Predicting Seasonal Distributions and Migratory Routes of Western Arctic Herd Caribou

Caribou are a critical subsistence resource in northwest Alaska. How close caribou come to villages affects subsistence harvests. Using eight years of GPS data from over 200 collared Western Arctic Herd caribou cows, researchers investigated what factors may influence caribou distribution and use of migratory routes. Caribou were predicted to use areas of shallower snow in winter. During the spring migration, caribou were predicted to travel along routes when the snow tends to melt out earlier or where conditions, such as greater wind, produced harder snow, which is easier to travel on. Forested habitats were avoided both on spring and fall migrations. Caribou were predicted to be closer to the coast during insect relief period probably because of the cooler temperatures and higher winds which reduce insect harassment. Caribou tended to be >20 km away from roads, villages, and other human infrastructure. Commonly used migration routes, including on the east and west side of Kobuk Valley National Park and through Cape Krusenstern National Monument, were also identified. This information could prove useful in conservation planning as a number of developments have been proposed within the herd’s range.

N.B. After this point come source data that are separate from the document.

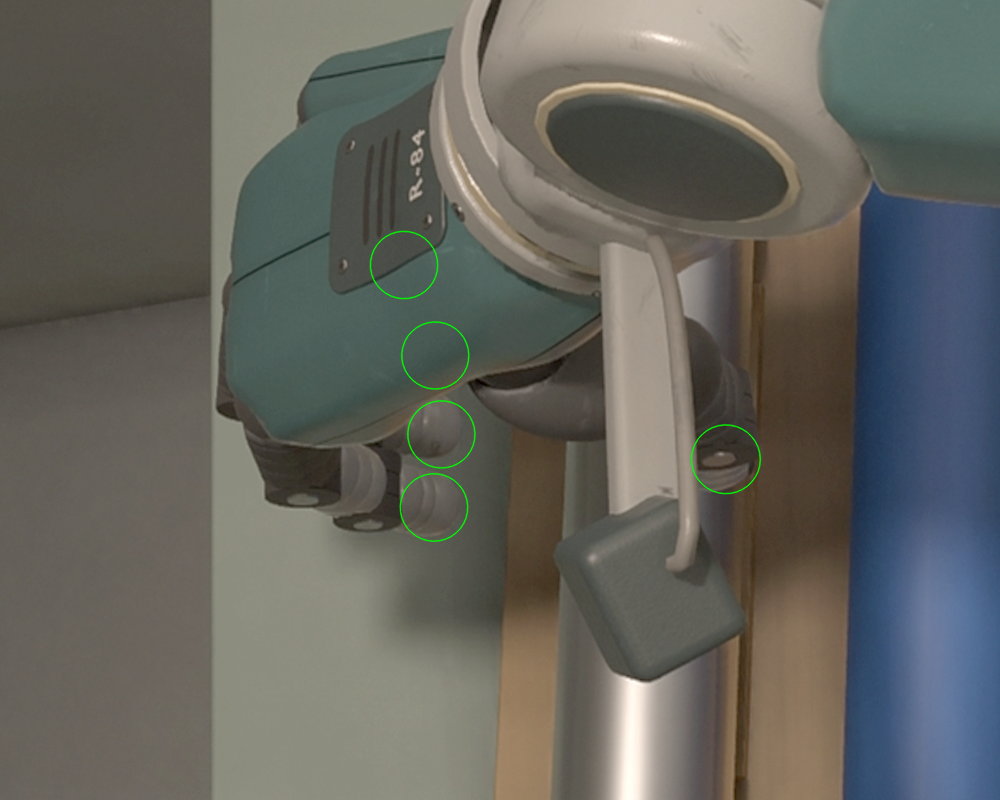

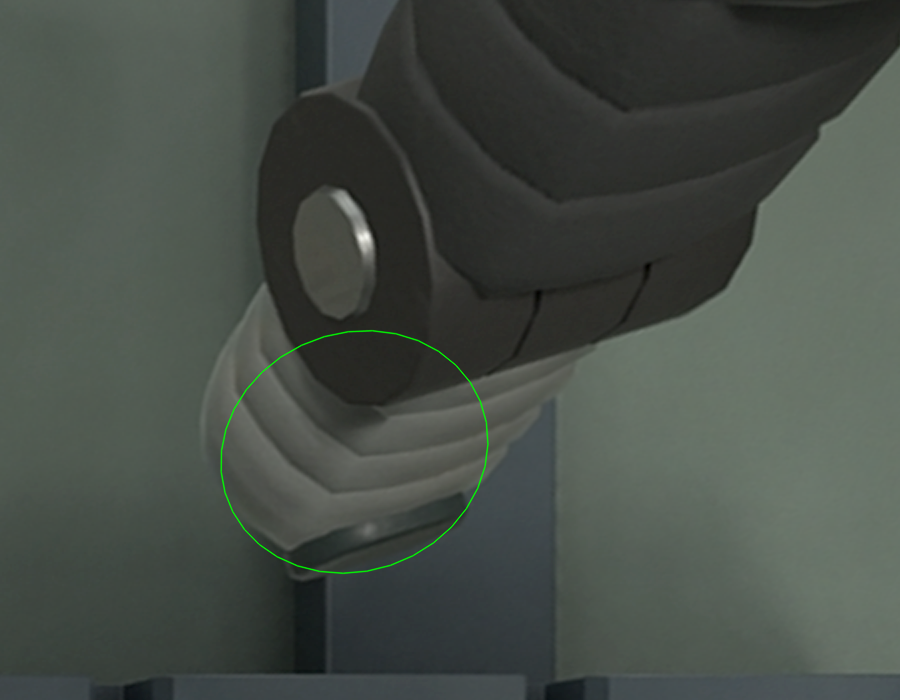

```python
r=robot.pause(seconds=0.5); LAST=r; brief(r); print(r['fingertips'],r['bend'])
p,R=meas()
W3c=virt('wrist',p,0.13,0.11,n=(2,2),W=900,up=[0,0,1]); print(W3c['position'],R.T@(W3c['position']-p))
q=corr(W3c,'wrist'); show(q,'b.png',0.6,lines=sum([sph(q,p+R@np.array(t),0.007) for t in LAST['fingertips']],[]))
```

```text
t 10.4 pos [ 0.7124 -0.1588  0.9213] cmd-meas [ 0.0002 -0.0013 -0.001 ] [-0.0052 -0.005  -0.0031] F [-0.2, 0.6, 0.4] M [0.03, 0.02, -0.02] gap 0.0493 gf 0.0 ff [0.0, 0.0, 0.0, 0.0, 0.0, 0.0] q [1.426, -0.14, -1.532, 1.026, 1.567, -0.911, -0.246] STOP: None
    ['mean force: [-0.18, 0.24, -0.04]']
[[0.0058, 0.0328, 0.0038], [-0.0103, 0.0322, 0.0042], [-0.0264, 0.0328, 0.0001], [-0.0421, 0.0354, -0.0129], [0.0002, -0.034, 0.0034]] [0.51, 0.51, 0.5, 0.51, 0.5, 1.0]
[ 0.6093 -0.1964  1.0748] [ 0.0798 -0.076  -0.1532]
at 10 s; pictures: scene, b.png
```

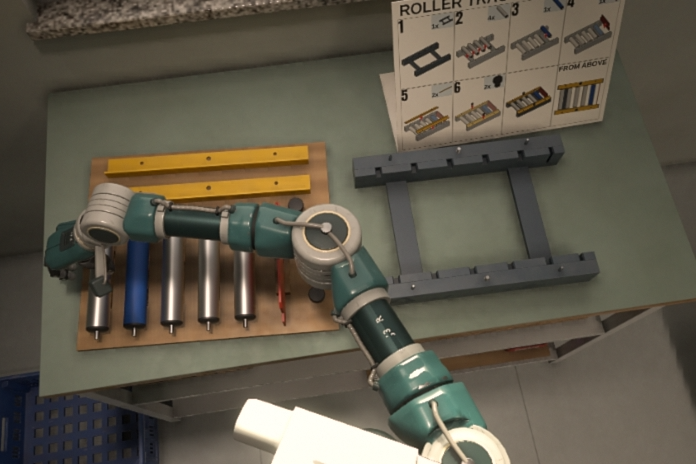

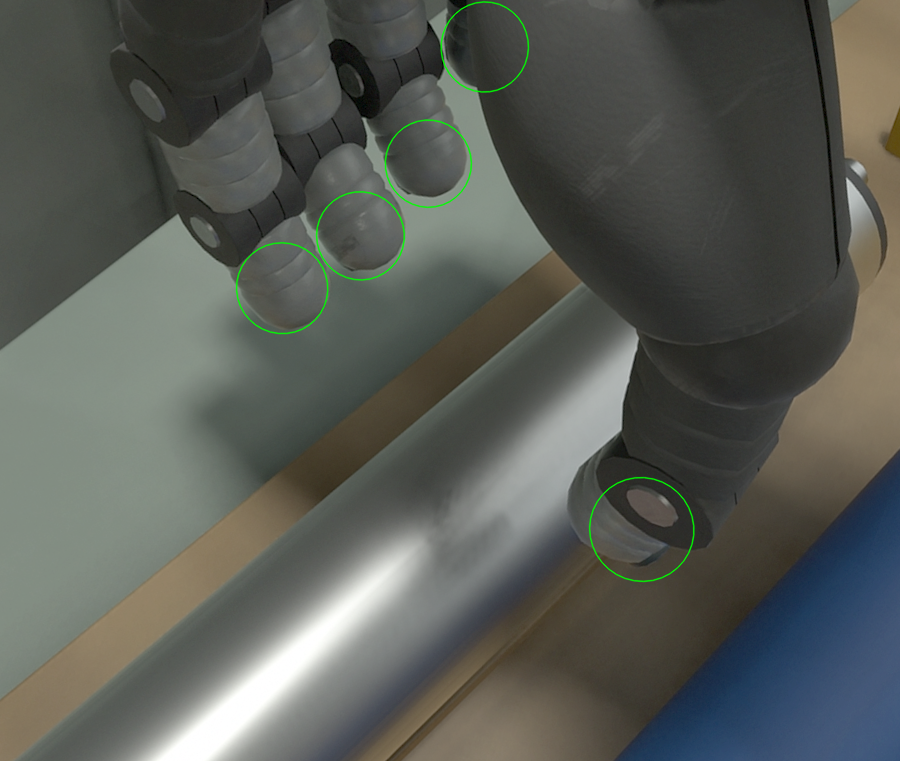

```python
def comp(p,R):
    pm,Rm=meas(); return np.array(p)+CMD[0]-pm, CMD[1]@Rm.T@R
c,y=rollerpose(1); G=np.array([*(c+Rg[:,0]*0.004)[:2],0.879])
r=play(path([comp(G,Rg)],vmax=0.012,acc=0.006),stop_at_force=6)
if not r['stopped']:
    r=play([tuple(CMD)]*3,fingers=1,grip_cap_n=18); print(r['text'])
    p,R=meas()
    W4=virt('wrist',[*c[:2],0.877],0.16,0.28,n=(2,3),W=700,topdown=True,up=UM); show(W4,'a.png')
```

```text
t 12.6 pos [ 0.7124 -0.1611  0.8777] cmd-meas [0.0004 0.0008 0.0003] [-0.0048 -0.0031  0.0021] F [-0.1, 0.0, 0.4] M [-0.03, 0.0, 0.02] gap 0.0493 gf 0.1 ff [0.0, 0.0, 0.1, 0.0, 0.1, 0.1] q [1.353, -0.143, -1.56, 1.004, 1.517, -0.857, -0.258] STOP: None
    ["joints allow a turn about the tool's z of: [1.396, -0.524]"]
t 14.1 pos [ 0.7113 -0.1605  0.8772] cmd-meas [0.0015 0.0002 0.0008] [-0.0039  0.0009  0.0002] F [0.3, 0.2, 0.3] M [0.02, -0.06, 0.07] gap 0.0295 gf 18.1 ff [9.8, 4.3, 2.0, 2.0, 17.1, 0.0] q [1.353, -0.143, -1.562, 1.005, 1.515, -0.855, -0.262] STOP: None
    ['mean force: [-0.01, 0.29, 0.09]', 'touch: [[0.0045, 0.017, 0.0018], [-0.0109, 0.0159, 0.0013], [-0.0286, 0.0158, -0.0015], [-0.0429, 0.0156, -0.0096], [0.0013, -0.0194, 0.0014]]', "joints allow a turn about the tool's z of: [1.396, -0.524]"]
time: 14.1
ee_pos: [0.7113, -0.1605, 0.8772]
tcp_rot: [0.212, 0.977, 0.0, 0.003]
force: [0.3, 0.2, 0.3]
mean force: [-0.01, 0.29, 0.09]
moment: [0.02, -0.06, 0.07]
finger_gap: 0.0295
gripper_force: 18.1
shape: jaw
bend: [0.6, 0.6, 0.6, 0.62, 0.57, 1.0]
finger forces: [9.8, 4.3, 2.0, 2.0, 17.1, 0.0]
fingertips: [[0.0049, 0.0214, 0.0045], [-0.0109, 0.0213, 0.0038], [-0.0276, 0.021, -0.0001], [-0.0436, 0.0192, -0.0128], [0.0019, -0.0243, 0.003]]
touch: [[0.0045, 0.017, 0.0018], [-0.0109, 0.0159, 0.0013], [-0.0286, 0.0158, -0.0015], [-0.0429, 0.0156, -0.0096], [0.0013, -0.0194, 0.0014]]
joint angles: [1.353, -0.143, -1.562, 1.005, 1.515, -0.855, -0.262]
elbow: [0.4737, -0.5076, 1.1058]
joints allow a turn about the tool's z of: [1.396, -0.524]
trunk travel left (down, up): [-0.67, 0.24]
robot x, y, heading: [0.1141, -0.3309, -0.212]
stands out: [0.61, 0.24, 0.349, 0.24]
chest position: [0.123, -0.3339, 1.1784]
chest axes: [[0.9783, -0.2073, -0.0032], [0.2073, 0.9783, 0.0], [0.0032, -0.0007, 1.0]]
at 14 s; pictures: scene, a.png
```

Using seasonal landscape models to predict space use and migratory patterns of an arctic ungulate

Abstract

Background

Caribou in the Western Arctic Herd undertake one of the longest, remaining intact migrations of terrestrial mammals in the world. They are also the most important subsistence resource for many northern rural residents, who rely on the caribou’s migratory movements to bring them near for harvest. Migratory geography has never been static, but subsistence harvesters have reported recent shifts in migration away from areas where they traditionally occurred. The reasons behind these changes are not well-understood, but may be related to rapid climate change and anthropogenic disturbances.

Methods

To predict changes in distribution and shifting migratory areas over the past decade, we used GPS telemetry data from adult females to develop predictive ecological niche models of caribou across northwestern Alaska. We employed the machine-learning algorithm, TreeNet, to analyze interactive, multivariate relationships between telemetry locations and 37 spatial environmental layers and to predict the distributions of caribou during spring, calving season, insect-harassment season, late summer, fall, and winter from 2009 to 2017. Model results were analyzed to identify regions of repeated predicted use, quantify mean longitude, predict land cover selection, and track migratory changes over time.

Results

Distribution models accurately predicted caribou at a spatially-explicit, 500-m scale. Model analyses identified migratory areas that shifted annually across the region, but which predicted 4 main areas of repeated use. Niche models were defined largely by non-linear relationships with coastally-influenced, climatic variables, especially snow-free date, potential evapo-transpiration, growing season length, proximity to sea ice, winter precipitation and fall temperature. Proximity to roads and communities were also important and we predicted caribou to generally occur more than 20–100 km from these features.

Conclusions

Western Arctic Herd caribou were predicted to occur in warmer, snow-free and treeless areas that may provide conditions conducive for efficient travel and foraging. Rapidly changing seasonal climates and coastal influences that determine forage availability, and human impediments that slow or divert movements are related to geographically and phenologically dynamic migration patterns that may periodically shift caribou away from traditional harvest areas. An enhanced understanding of the geographic behavior of caribou over time could inform traditional harvests and help conserve important Western Arctic caribou migratory areas.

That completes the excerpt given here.